Parabens are a class of organic aromatic compounds, identified for the first time in 1924 as antimicrobials; due to the low toxicity and the low dose at which they inhibit microbial growth, they have been used since the mid-1940s as preservatives in the cosmetic, pharmaceutical and food industries, with bactericidal and fungicidal functions
Commercially, only acid esters are considered parabens
For over fifteen years, parabens have been the subject of scientific debate due to the possible effects on human health and the environment; repeatedly at the center of controversies about the causality between parabens and carcinogenicity, studies and research have recently confirmed the substantial safety of their use, however within the restrictions and specifications defined by the various national or supranational standards.

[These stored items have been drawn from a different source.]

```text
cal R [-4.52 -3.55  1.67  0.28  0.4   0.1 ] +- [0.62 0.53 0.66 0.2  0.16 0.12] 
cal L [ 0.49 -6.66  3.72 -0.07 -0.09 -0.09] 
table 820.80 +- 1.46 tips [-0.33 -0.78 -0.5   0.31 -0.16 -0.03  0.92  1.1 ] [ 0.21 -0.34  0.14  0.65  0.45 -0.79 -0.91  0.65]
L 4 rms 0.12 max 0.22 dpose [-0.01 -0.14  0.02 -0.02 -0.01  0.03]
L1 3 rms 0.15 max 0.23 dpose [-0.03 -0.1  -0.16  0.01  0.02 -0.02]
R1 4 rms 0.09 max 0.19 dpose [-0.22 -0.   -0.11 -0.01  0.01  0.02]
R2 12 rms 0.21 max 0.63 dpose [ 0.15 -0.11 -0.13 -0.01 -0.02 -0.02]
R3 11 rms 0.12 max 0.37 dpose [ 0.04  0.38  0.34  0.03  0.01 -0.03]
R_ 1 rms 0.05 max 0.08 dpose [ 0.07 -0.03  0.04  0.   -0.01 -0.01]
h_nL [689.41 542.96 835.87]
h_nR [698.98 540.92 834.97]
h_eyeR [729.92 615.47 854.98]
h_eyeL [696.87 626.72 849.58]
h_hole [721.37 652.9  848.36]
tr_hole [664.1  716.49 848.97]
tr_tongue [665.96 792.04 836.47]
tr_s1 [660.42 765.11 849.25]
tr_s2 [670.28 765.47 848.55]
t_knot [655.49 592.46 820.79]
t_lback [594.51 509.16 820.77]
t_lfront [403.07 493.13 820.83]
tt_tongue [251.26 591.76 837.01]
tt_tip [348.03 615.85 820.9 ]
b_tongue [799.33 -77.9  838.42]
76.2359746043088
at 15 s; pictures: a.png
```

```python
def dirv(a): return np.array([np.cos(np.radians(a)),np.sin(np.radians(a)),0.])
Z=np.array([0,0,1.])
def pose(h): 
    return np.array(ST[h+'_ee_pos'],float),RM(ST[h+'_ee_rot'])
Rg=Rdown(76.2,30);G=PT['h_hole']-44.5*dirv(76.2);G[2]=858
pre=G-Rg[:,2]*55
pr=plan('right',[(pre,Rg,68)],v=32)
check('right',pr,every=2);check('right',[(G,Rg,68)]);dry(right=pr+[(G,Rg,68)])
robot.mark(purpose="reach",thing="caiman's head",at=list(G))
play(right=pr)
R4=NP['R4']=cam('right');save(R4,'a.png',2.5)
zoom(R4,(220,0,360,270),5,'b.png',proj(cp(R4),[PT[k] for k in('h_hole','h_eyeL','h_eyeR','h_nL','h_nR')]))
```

(Praffinum liquidum, Mineral oil Petrolatum, Vaseline, Microcrystalized wax):
these are compounds derived from the refining of petroleum by distillation, they appear as a semi-transparent waxy paste of white color for the purest mixtures (used in the cosmetic and pharmaceutical fields), also commonly used in the production of candles, lubricants, stain removers and impregnating agents of the wood. They are non-biodegradable substances, unfortunately often present also in products intended for children and babies and in products purchased in medicines or herbal medicine, instead of more expensive ingredients such as vegetable oils. Petrolatum cosmetics try to limit the evaporation of the water contained on the surface of the epidermis, creating a sort of barrier between the external environment and the skin, i.e. they act as filming agents, giving a sensation (entirely apparent) of smoothness to the skin. skin. They are also used for their conditioning, solvent and emollient effect. Perspiration is hindered, the germs present on the skin remain trapped by the paraffin, causing irritation and promoting acne, especially on predisposed skin. They are therefore comedogenic compounds, which create a "plug" on the hair follicles, causing keratin, sebum and dust to oxidize, forming the hateful "blackheads", or comedones. But what is most worrying are the impurities that remain in the substances after the refining process, which would promote aging and even skin cancer. It is no coincidence that petrolatums have been recognized by the scientific community as irritating substances for skin and mucous membranes, comedogenic and potentially carcinogenic.